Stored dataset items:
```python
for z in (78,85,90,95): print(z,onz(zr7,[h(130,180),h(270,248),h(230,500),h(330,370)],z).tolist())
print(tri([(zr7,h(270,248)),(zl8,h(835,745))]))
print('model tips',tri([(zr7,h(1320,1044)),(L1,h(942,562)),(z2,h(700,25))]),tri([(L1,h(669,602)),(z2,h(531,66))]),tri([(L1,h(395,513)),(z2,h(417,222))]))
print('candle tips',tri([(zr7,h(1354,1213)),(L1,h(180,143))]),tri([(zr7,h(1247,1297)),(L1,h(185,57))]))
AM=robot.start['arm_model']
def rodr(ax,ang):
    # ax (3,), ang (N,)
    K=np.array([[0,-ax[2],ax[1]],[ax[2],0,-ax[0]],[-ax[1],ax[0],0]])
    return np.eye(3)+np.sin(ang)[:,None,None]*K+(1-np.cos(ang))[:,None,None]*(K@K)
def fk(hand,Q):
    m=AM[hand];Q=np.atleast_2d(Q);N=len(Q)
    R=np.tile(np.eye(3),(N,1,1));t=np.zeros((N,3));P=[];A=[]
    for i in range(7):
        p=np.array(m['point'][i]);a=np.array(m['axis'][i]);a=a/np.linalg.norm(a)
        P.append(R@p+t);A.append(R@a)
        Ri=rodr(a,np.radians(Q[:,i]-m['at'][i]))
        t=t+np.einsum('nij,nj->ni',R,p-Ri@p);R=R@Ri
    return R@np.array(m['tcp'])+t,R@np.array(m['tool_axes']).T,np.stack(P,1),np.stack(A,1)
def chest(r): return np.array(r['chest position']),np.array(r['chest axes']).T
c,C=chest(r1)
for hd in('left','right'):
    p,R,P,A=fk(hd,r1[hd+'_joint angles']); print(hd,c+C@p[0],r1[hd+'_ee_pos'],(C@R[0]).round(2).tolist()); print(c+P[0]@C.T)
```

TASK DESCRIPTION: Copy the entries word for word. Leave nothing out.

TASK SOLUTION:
```python
for z in (78,85,90,95): print(z,onz(zr7,[h(130,180),h(270,248),h(230,500),h(330,370)],z).tolist())
print(tri([(zr7,h(270,248)),(zl8,h(835,745))]))
print('model tips',tri([(zr7,h(1320,1044)),(L1,h(942,562)),(z2,h(700,25))]),tri([(L1,h(669,602)),(z2,h(531,66))]),tri([(L1,h(395,513)),(z2,h(417,222))]))
print('candle tips',tri([(zr7,h(1354,1213)),(L1,h(180,143))]),tri([(zr7,h(1247,1297)),(L1,h(185,57))]))
AM=robot.start['arm_model']
def rodr(ax,ang):
    # ax (3,), ang (N,)
    K=np.array([[0,-ax[2],ax[1]],[ax[2],0,-ax[0]],[-ax[1],ax[0],0]])
    return np.eye(3)+np.sin(ang)[:,None,None]*K+(1-np.cos(ang))[:,None,None]*(K@K)
def fk(hand,Q):
    m=AM[hand];Q=np.atleast_2d(Q);N=len(Q)
    R=np.tile(np.eye(3),(N,1,1));t=np.zeros((N,3));P=[];A=[]
    for i in range(7):
        p=np.array(m['point'][i]);a=np.array(m['axis'][i]);a=a/np.linalg.norm(a)
        P.append(R@p+t);A.append(R@a)
        Ri=rodr(a,np.radians(Q[:,i]-m['at'][i]))
        t=t+np.einsum('nij,nj->ni',R,p-Ri@p);R=R@Ri
    return R@np.array(m['tcp'])+t,R@np.array(m['tool_axes']).T,np.stack(P,1),np.stack(A,1)
def chest(r): return np.array(r['chest position']),np.array(r['chest axes']).T
c,C=chest(r1)
for hd in('left','right'):
    p,R,P,A=fk(hd,r1[hd+'_joint angles']); print(hd,c+C@p[0],r1[hd+'_ee_pos'],(C@R[0]).round(2).tolist()); print(c+P[0]@C.T)
```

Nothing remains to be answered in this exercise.